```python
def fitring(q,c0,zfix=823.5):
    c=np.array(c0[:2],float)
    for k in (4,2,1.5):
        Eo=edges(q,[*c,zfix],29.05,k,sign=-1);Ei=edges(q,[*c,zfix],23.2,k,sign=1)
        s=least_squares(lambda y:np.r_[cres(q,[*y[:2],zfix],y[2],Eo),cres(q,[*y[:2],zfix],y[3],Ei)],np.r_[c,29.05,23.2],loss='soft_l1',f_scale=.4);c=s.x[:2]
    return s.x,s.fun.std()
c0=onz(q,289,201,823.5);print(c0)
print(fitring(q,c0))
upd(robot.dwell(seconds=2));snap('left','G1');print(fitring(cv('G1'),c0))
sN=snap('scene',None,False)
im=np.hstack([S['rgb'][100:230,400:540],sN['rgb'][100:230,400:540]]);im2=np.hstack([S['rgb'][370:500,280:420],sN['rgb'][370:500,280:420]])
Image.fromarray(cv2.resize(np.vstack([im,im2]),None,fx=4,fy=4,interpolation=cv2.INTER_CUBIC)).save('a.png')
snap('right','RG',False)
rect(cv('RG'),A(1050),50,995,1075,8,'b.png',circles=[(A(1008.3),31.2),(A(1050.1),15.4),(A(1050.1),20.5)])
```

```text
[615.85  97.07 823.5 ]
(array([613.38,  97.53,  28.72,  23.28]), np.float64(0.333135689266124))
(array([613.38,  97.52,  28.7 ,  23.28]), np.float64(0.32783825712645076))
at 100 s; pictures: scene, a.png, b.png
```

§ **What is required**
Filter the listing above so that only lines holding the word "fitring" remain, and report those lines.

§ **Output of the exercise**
def fitring(q,c0,zfix=823.5):
print(fitring(q,c0))
upd(robot.dwell(seconds=2));snap('left','G1');print(fitring(cv('G1'),c0))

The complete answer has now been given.